Mr. Yao is cramping my style. This gentleman is a fifty-something Chinese investment broker who likes to visit during my nightshifts. This is problematic because it cuts into valuable sauna and nap time.
I’ve known him for the few years I’ve worked here and I suppose we’re friends. He owns a condo here that he uses as his office. His secretary lives there in an unorthodox arrangement that seems sexually peculiar. Like many in my monkeysphere, Mr. Yao is an eccentric character. He has slyly tipped me off to the fact that he’s a millionaire, yet he still unabashedly roots around in the lobby wastebasket for Subway 2-for-1 coupons. On the weekend he often brings in two girls with him that are younger than I, all gussied up in hootchie gear.

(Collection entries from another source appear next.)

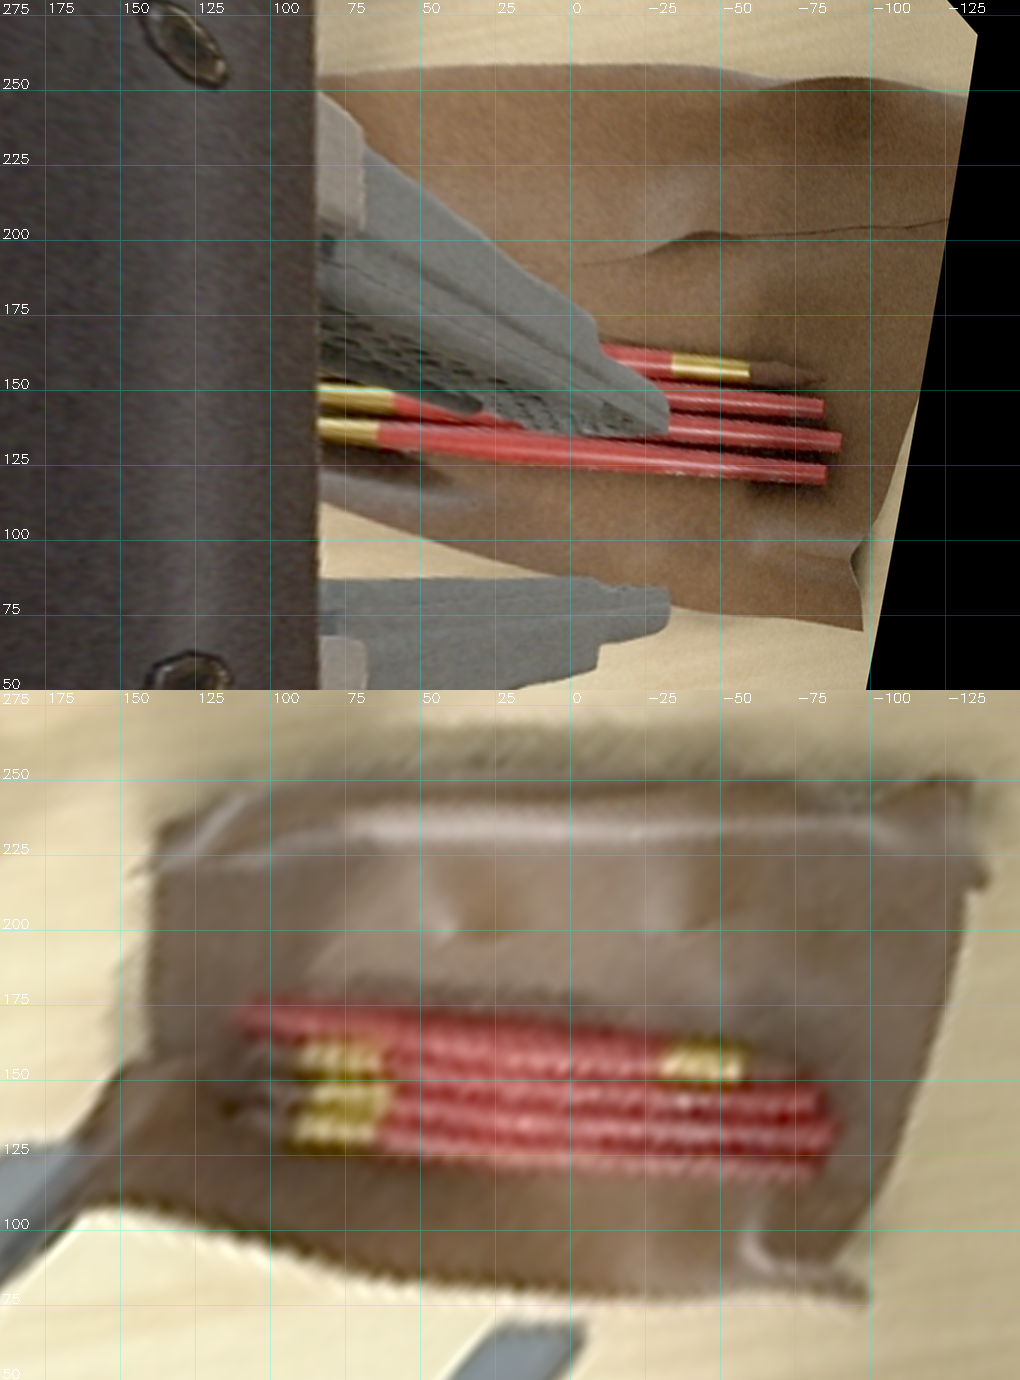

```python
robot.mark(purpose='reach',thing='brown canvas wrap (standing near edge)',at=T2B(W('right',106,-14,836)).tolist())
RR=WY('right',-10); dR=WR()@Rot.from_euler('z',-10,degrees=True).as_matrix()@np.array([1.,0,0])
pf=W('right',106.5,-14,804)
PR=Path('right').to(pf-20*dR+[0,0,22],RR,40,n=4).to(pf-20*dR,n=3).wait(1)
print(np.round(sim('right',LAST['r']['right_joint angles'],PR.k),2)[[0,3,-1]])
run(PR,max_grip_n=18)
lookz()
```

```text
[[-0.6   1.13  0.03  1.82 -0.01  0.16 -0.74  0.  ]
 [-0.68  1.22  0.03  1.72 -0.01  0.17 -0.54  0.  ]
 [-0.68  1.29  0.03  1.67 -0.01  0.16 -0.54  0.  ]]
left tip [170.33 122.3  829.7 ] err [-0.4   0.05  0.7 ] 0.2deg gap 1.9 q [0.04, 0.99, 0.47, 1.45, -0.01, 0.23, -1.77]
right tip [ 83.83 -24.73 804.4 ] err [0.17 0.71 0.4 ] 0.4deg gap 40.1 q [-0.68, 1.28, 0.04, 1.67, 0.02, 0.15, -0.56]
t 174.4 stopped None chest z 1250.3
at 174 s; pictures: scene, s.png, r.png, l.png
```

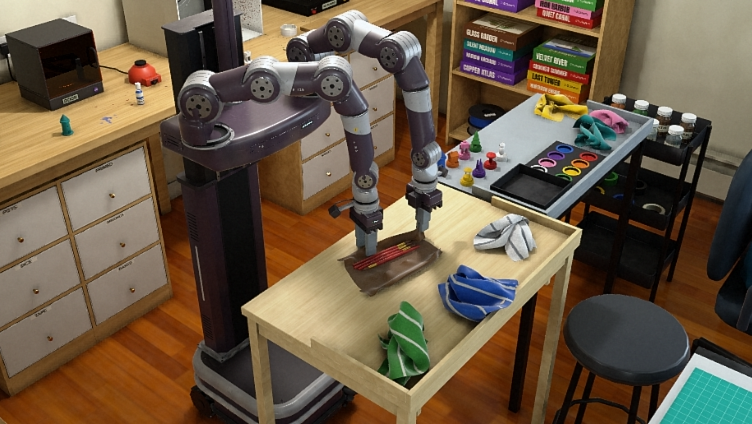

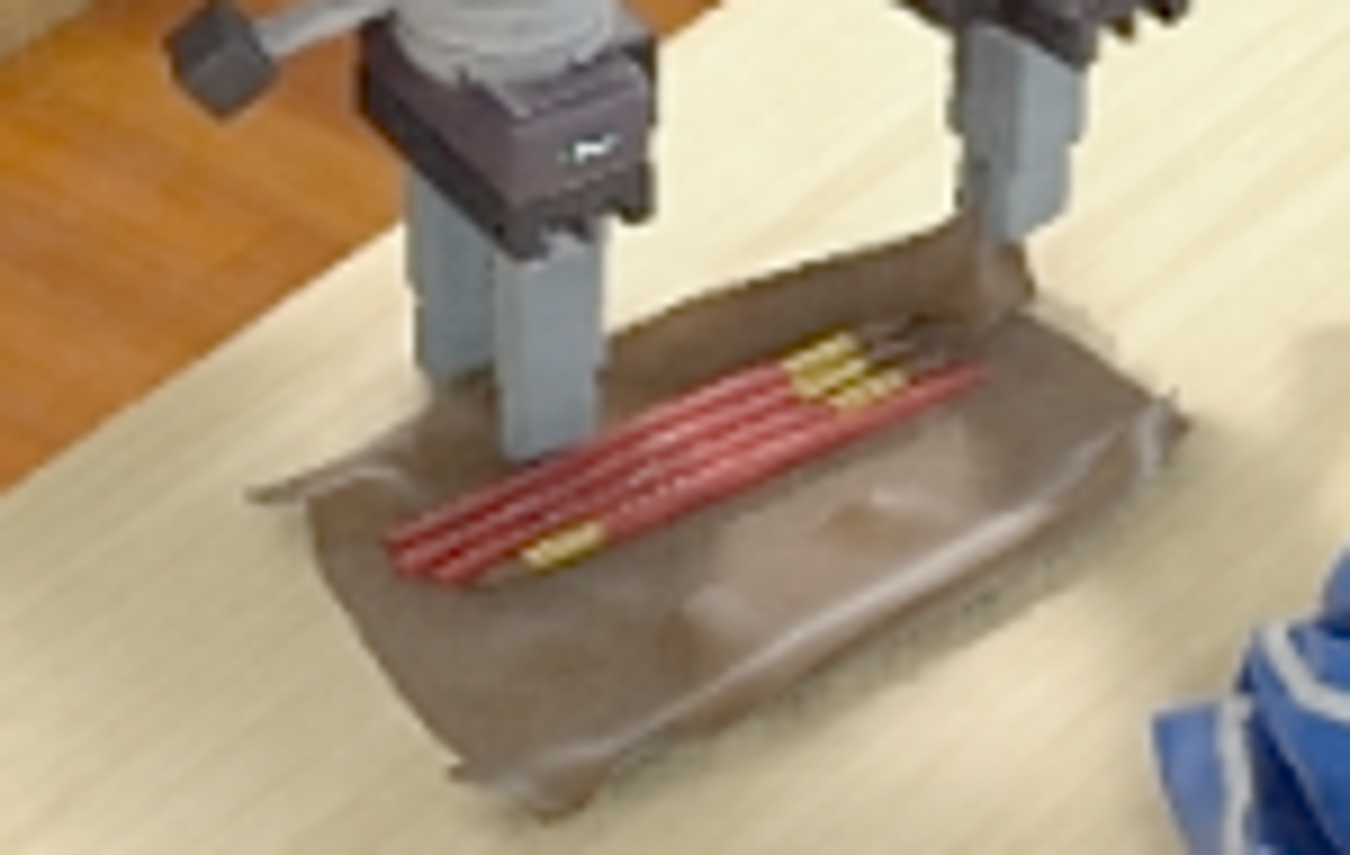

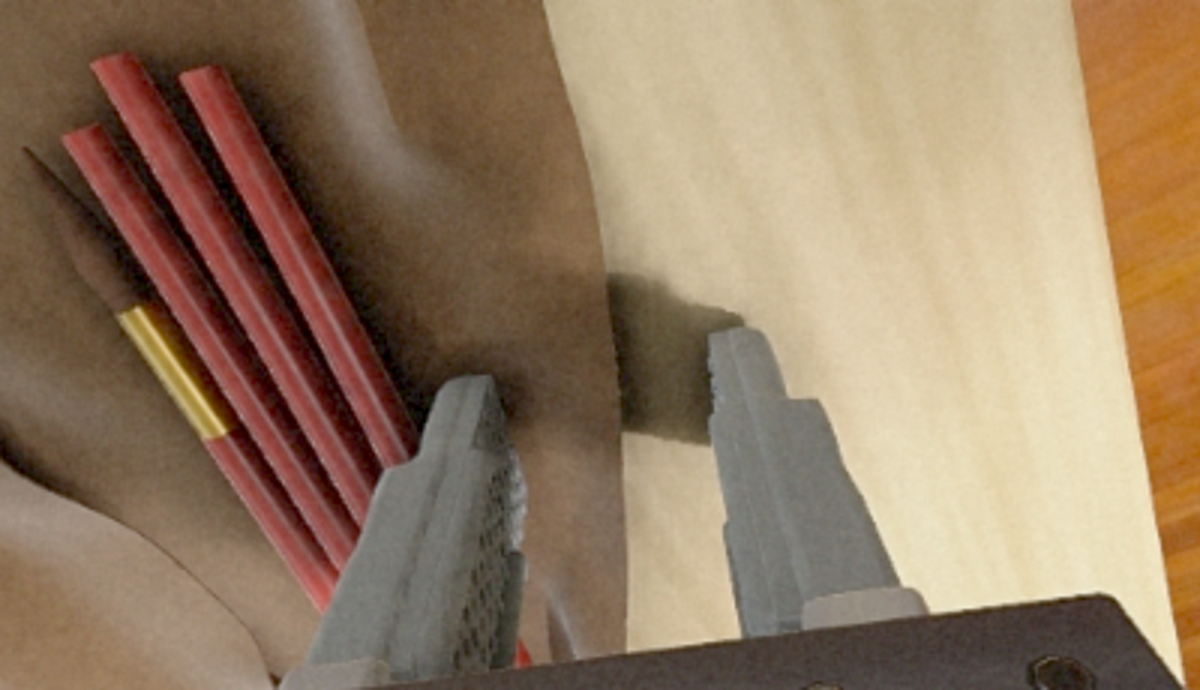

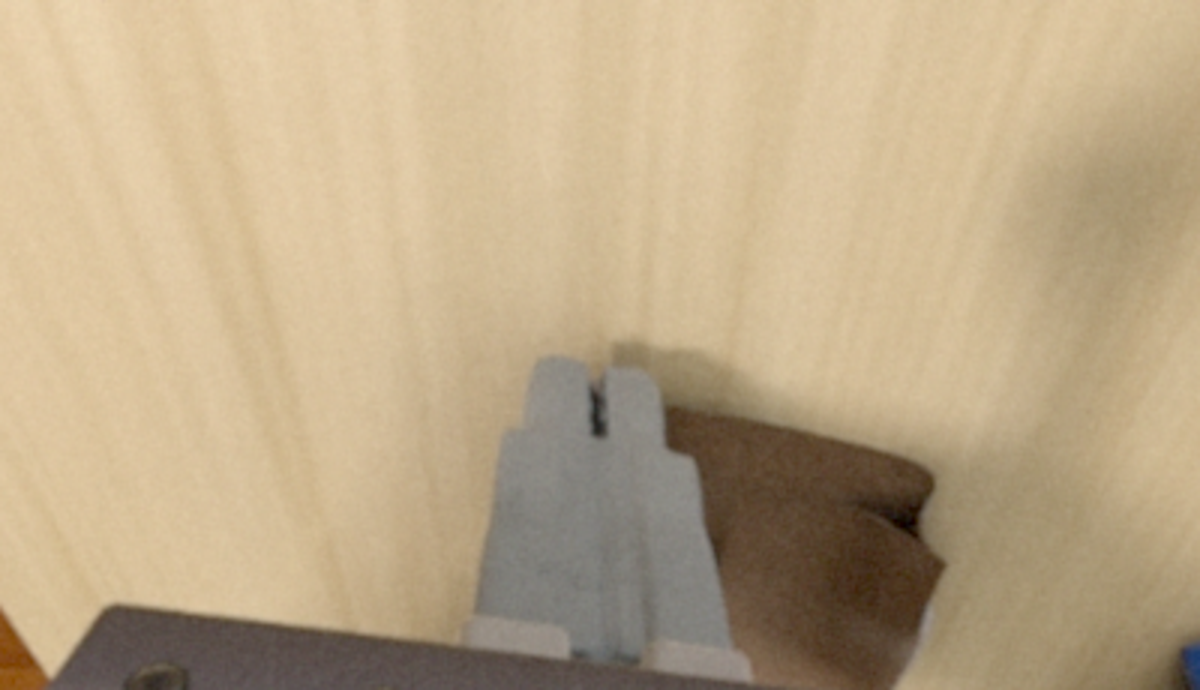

He is married with kids but apparently is a week-end sugar daddy also.
For some reason, he loves me. The other guards have confirmed this, apparently I’m his favorite topic of discussion. He generally comes in early at 4am or so to check the Asian markets before the day begins. Often, he’ll reek of weed and engage me in lengthy conversations. I think he likes to bounce investment strategy off of me, because he’ll talk about companies, political movements or whatever is topical in the news. I don’t know if it’s just because he’s stoned, or if I’m just so delightful to talk to, but he’ll sometimes stay for hours chatting me up. He likes to break the ice by bringing newspaper clippings of random topics that he thinks I’ll find interesting.
Currently he is bugging me to install games on his laptop. He keeps buying these cheap bargain bin PC games but he doesn’t know how to install them. So he accumulates a bunch of them, and then brings them to me with his laptop. He pays me and brings me goodies and stuff so I suppose it’s not that bad.